As with most mysteries, this one starts with a puzzling scene: a waterlogged field situated near Lawrence Livermore and Sandia national laboratories in Livermore, California. The property belongs to Wente Vineyards, a winery in the region, whose establishment predates the Laboratory by nearly 100 years. How the water got there and why was unclear, but the most likely suspect was a water pipeline running underneath the land—a pipeline that supplies water to both laboratories.


magnifying glass focused on illustration of pipes

The Hetch Hetchy water system carries water from the Hetch Hetchy Valley in Yosemite National Park in California’s Sierra Nevada mountain range more than 250 kilometers to San Francisco, supplying water to 2.6 million people. (Photo courtesy of the National Park Service. Photo by Clarisa Flores.)

The laboratories’ pipeline taps the Hetch Hetchy Aqueduct, which supplies water to 2.6 million people in the San Francisco Bay Area and runs north several miles through the Wente property to water tanks on Sandia/California land. In February 2021, Howard Depew, leader of the Laboratory’s Mechanical Utilities Division, received a call concerning the flooded Wente field.
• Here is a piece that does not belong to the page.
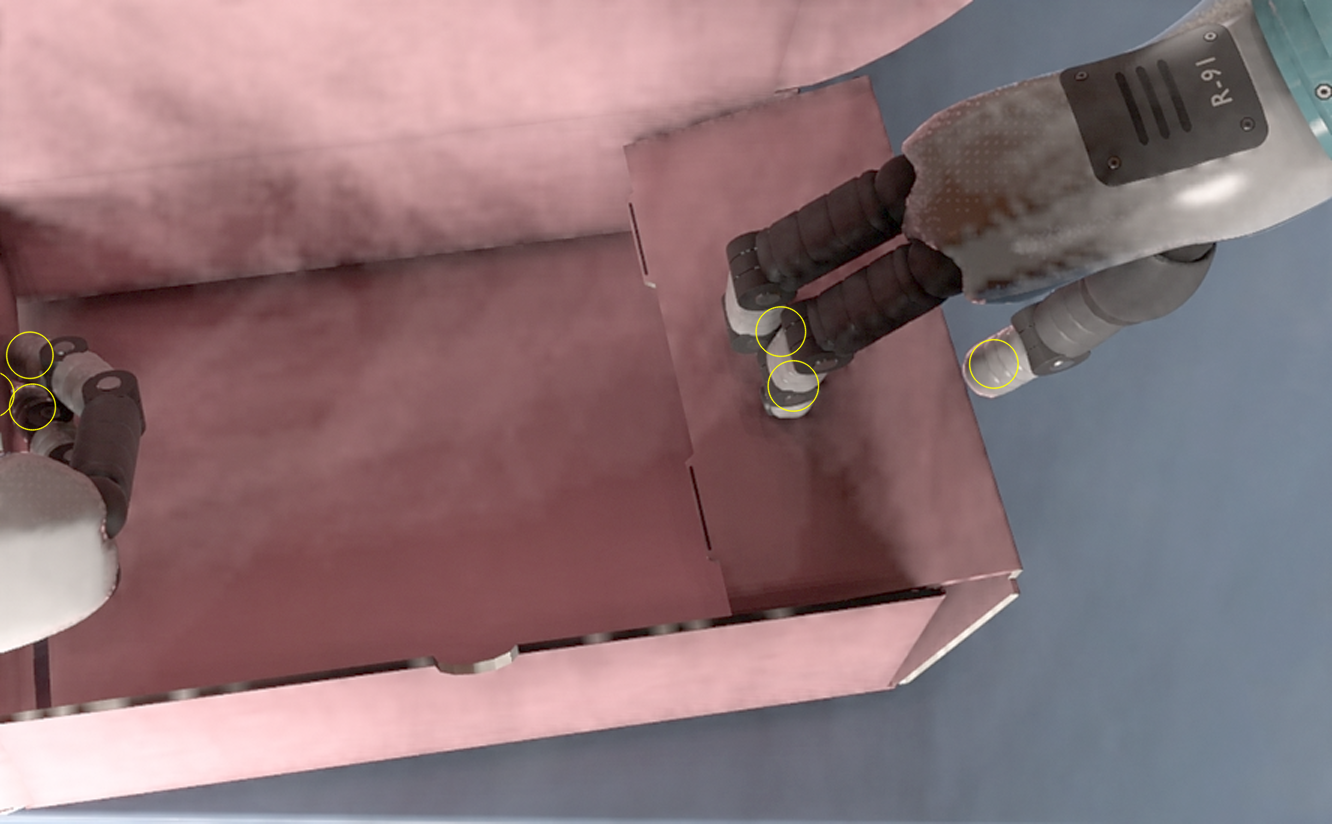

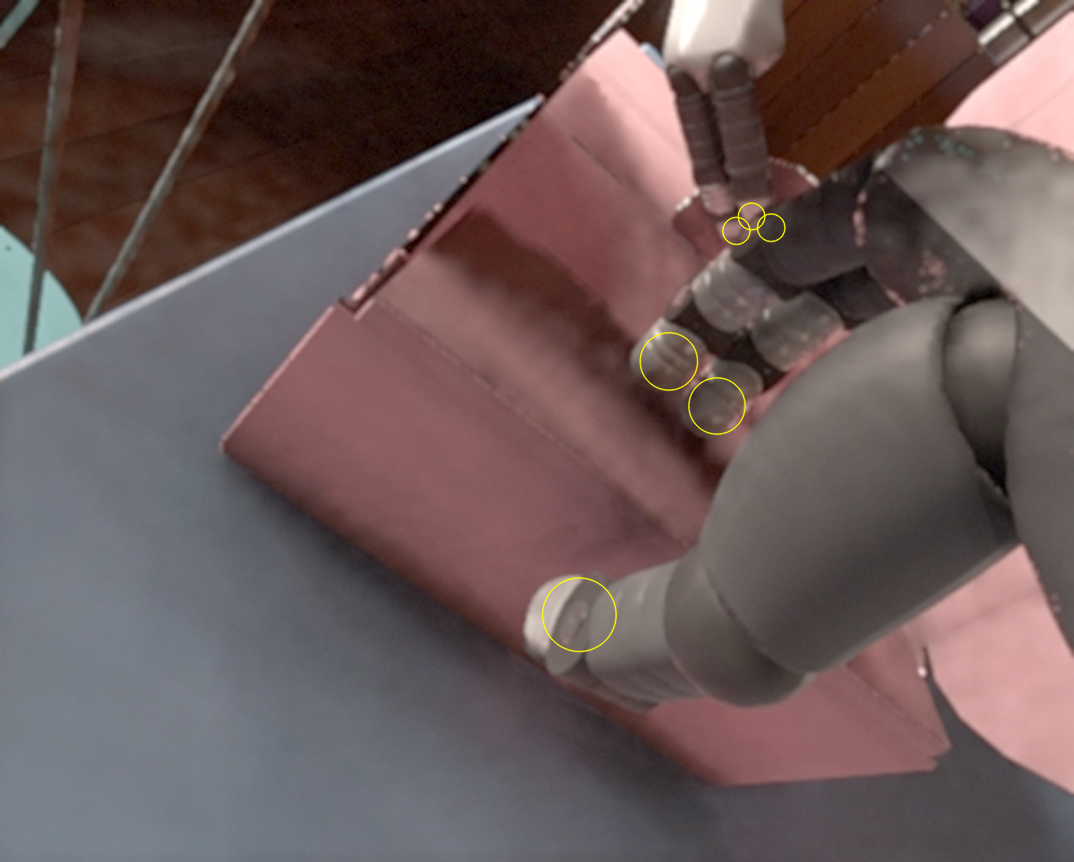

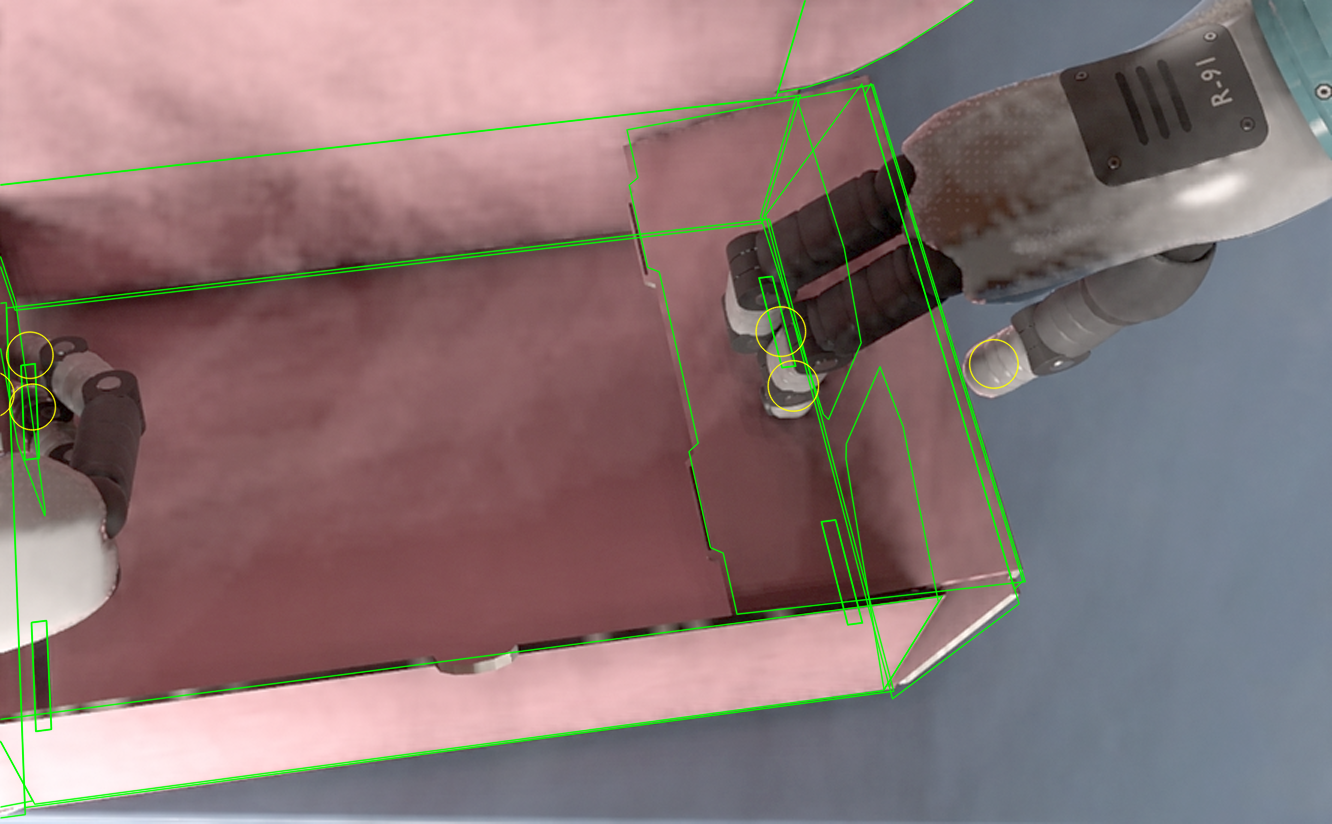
As part of Lawrence Livermore’s Infrastructure Maintenance and Utilities Department, Depew’s division is responsible for overseeing the complex’s water, compressed air, natural gas, and sewage lines, and for fixing any leaks. Depew’s charge: investigate if the pipeline was the culprit or an innocent bystander.

A Sopping Field, No Smoking Gun

Depew’s team met with Wente officials and with their permission began digging down at several locations along the laboratories’ pipeline looking for the source of a leak. After months of fruitless digging and more than $100,000 expended, no leaks were discovered. Depew was frustrated. He was faced with the prospect of unearthing the entire pipeline to find the leak’s location, a project that would cost the Laboratory and the Department of Energy (DOE) 10 times more money. Seemingly out of options, a serendipitous connection pointed the way to a solution.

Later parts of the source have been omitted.